This field has given me equal parts glory and pain. This field at Wellesley College was the first place that I knew when I moved 3,000 miles away as an 18-year-old from the bubble of Orange County, Calif. to place soccer and go to school. I got to Wellesley few weeks early, because that’s what fall athletes do.

This field was a place where I grew and matured. It was also the place where I fell. Hard.

I had trained all summer, running and lifting and it had been a long road to this field. From a five-year-old who threated to quit after my first game to an NCAA college athelete. It was both a fact and unfathomable that I was here.

I remember my new coach telling me that Wellesley had one of the best fields in New England — and well, he was right. After my first sweaty, bug-filled, 90 degree practice in the middle of August 2009, I sat down and took off my cleats. Blisters had already began to form and despite all the training my legs felt dead, but the second I stood up the feeling of that grass — spongy and wet — as it touched my feet made me realize I was home.

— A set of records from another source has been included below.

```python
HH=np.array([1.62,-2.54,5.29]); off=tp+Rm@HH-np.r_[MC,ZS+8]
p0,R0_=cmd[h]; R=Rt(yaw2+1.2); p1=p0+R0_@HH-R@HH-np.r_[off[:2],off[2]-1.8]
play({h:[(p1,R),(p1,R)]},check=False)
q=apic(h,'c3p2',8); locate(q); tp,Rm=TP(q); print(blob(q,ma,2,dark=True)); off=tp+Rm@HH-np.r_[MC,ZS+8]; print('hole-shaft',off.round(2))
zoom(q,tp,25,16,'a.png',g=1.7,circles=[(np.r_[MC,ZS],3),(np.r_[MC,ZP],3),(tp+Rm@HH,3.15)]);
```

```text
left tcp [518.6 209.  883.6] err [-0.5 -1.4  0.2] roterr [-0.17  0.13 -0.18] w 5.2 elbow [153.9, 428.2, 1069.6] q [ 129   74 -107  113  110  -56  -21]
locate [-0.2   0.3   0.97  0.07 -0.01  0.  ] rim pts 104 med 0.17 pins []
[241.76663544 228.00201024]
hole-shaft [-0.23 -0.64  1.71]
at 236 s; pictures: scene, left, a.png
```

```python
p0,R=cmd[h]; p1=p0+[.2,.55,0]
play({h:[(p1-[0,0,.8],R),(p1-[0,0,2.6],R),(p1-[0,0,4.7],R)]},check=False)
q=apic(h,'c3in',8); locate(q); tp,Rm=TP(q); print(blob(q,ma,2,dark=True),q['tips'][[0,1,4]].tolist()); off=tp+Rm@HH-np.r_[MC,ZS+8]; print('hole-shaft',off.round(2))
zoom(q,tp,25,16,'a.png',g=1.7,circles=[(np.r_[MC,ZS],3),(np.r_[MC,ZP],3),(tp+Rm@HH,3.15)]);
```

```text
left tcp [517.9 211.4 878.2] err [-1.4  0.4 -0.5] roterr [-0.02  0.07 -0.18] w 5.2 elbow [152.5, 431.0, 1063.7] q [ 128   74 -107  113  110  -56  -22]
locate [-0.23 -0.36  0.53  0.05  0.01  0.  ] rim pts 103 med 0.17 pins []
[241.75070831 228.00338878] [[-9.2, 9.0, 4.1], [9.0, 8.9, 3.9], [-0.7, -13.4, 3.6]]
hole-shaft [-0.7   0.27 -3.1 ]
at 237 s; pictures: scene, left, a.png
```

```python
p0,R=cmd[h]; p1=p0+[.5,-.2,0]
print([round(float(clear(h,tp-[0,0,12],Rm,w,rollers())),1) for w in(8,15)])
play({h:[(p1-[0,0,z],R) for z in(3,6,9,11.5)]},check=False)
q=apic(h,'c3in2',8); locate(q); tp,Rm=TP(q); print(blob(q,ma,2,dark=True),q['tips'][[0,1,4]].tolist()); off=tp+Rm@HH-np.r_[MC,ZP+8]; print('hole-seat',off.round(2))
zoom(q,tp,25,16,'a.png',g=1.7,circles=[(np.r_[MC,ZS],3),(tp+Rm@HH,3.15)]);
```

I thrived in this place from the beginning. I scored three game winning overtime goals on that field — each time the ball would hit the back of the net, the ref would blow the whistle and my 20 teammates and best friends would crowd around me, jumping up and down as if I was a local hero and I felt like one.

Fast forward a year and my feet touched the same field and something did not field right. I had a pain in my hip that I had never felt before. But, I always listened to the cliche to play through the pain and I wasn’t going to change that now. So, I played and played. Playing on this field was no longer honor, but filled with excruciating pain. I hid the tears not so subtly every time I stepped on this field. I tried to ignore it and feel the same way I did the year before, but I didn’t and after the last whistle of the season blew, I felt some relief.

The same field a year later felt like a foreign place. Every shot, every turn, every step brought a deep burning pain thats origin could not be pinpointed. I lived the cliche and played through the pain. I found out at the end of the season that I had torn my labrum.

Basically, the cartilage between my left femur and my hip bone separated from the bone. Ah, yes, that would explain the pain.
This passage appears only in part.